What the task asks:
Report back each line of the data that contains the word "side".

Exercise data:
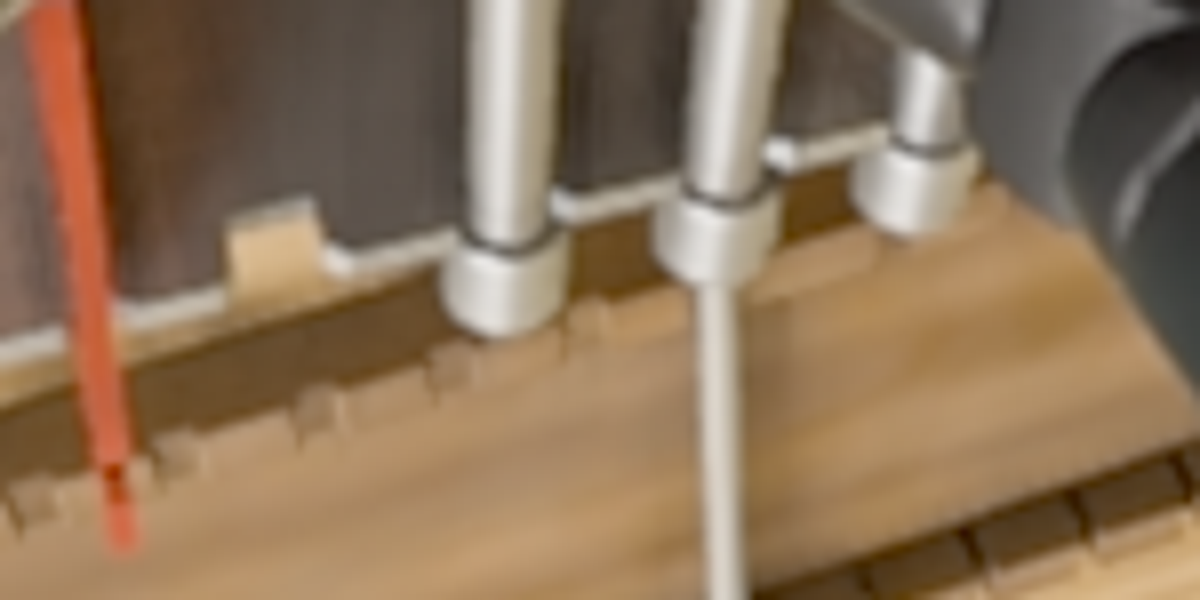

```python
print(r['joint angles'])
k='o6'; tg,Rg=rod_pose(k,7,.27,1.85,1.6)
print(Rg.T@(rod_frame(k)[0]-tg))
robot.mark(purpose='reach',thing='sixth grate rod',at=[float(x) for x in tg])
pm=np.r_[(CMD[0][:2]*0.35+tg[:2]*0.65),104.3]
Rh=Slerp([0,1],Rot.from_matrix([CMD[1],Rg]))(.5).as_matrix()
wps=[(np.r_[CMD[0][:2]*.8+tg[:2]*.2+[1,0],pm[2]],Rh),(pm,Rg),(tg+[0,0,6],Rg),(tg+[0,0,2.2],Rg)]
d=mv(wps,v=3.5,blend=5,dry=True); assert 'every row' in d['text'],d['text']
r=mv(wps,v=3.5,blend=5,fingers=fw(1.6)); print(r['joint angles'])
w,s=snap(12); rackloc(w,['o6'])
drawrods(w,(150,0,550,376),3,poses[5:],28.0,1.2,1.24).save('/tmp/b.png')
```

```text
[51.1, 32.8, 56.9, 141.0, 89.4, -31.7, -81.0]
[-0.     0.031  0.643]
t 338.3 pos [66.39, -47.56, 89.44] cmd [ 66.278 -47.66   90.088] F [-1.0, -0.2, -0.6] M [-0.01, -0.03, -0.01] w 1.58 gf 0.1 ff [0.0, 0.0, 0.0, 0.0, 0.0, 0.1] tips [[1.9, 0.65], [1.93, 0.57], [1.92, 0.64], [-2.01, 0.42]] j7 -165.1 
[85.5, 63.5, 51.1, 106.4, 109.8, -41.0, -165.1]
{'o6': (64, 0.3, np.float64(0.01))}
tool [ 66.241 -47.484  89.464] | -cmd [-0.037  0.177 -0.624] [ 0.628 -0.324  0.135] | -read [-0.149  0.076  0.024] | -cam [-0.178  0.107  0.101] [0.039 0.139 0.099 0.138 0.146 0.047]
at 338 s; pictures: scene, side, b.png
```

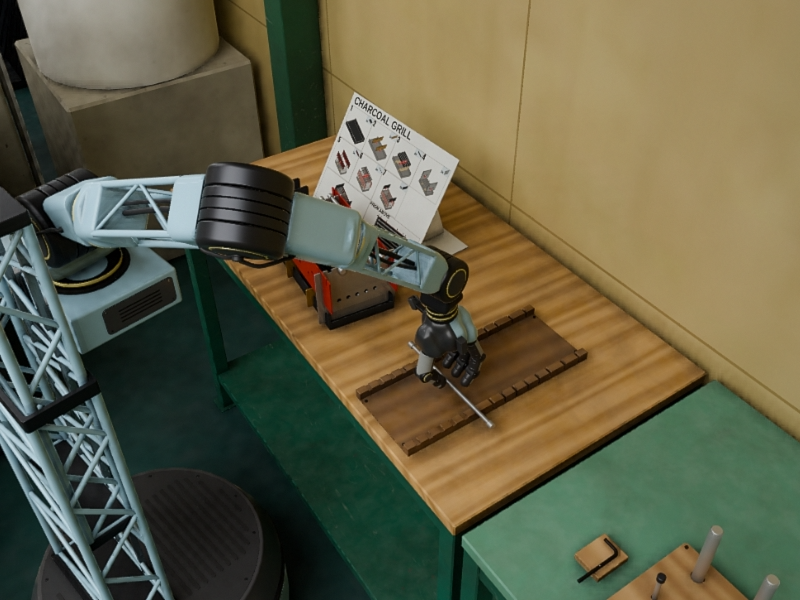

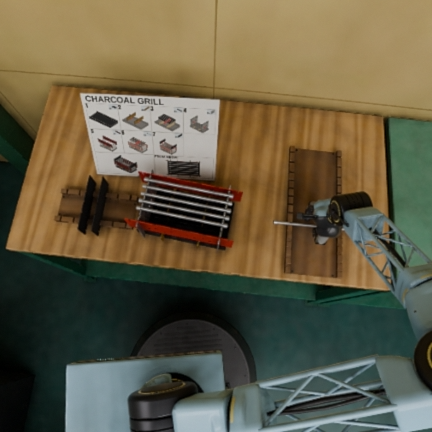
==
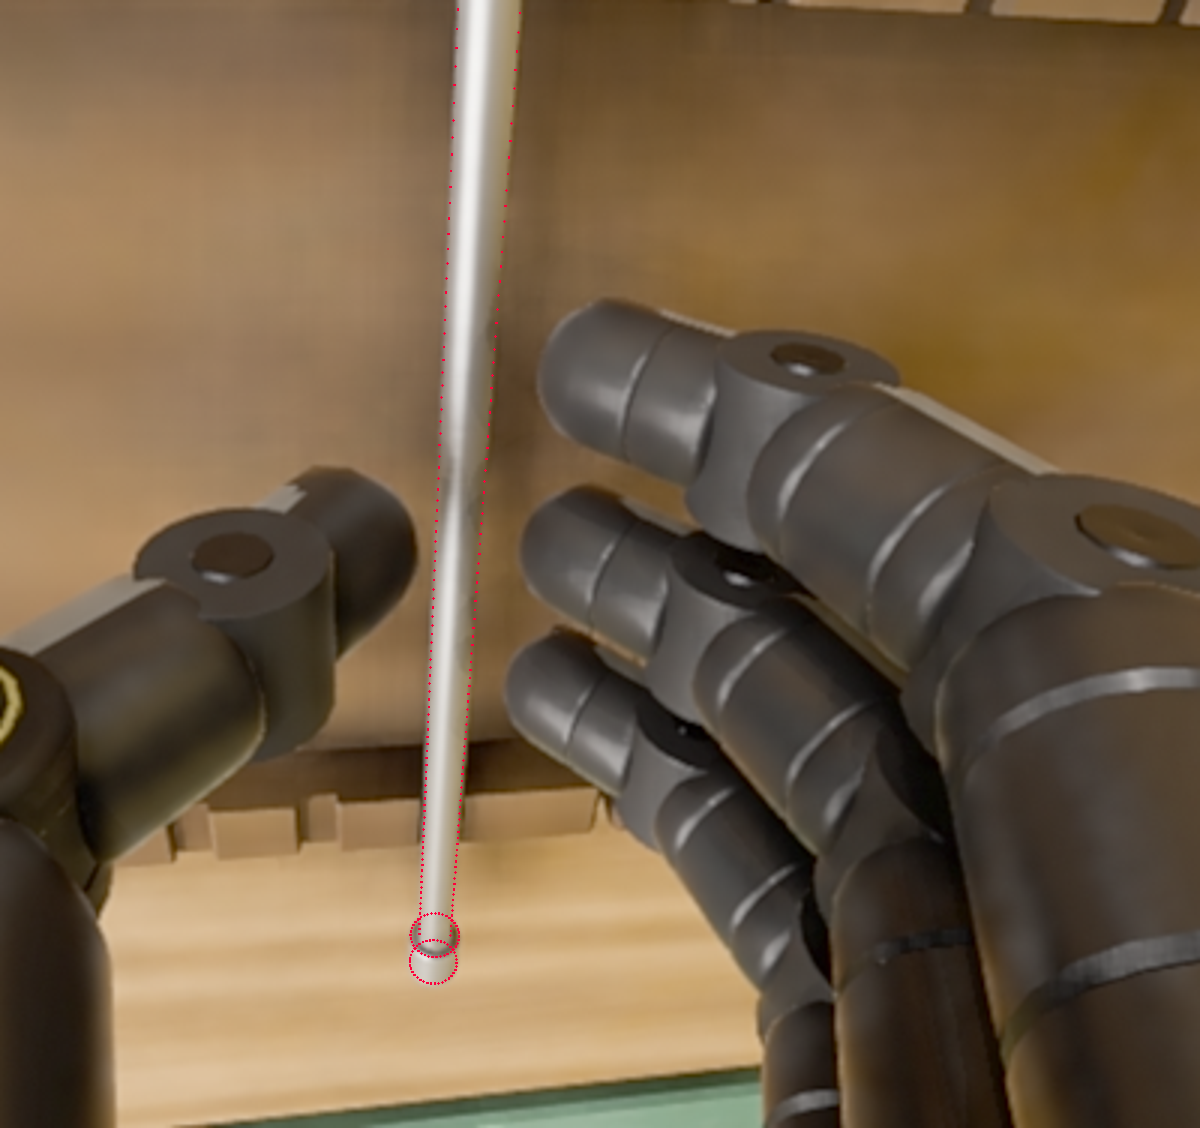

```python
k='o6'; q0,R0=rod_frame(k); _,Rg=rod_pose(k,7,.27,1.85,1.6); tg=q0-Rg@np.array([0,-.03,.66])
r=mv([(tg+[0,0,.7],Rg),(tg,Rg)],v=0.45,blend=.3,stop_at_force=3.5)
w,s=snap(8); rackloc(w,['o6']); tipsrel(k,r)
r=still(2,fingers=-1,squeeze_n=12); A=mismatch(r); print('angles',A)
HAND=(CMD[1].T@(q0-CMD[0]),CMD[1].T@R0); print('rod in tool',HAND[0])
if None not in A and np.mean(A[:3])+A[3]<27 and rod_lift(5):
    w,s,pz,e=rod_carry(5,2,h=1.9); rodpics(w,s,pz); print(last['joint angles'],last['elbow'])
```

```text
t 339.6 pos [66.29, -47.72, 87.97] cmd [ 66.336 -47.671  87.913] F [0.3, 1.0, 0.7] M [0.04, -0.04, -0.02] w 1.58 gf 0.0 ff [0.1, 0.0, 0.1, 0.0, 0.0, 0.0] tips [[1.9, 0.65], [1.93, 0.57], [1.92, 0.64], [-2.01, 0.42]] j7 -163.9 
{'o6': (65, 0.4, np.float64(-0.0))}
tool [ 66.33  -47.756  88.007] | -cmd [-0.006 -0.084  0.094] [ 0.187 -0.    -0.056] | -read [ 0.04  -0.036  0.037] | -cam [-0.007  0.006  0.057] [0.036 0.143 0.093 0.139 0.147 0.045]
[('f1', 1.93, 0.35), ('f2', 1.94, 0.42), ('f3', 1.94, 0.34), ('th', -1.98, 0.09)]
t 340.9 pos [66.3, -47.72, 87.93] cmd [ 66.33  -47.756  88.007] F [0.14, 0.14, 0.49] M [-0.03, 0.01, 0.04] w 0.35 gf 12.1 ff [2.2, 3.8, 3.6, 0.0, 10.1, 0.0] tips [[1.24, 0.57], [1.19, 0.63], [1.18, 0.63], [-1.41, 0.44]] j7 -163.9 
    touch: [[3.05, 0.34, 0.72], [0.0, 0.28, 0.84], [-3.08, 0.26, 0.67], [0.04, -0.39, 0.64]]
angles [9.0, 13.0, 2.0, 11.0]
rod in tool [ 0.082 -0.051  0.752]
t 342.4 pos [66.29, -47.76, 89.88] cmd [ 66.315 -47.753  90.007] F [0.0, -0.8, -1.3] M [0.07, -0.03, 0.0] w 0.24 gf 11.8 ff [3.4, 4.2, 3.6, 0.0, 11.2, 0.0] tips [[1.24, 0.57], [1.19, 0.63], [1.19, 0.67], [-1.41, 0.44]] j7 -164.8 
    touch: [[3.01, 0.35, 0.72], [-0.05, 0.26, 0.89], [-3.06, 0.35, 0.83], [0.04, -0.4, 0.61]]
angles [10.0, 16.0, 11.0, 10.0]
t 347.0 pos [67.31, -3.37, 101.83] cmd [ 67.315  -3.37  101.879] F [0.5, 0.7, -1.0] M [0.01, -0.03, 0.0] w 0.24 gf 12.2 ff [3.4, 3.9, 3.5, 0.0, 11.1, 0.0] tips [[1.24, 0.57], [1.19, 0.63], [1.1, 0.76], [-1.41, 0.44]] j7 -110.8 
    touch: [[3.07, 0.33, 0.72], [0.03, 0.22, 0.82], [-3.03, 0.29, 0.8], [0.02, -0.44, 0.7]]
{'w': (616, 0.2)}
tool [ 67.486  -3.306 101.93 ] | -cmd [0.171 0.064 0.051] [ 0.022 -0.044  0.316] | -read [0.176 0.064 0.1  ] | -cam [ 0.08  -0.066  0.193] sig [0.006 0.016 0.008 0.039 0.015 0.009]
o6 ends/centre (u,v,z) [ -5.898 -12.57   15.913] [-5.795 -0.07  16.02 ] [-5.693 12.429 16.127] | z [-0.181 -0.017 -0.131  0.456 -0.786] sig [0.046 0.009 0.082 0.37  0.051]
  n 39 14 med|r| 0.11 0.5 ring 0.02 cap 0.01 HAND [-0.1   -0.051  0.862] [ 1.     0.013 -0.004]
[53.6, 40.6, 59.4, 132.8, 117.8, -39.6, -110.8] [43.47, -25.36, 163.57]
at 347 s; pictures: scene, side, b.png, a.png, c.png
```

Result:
at 338 s; pictures: scene, side, b.png
at 347 s; pictures: scene, side, b.png, a.png, c.png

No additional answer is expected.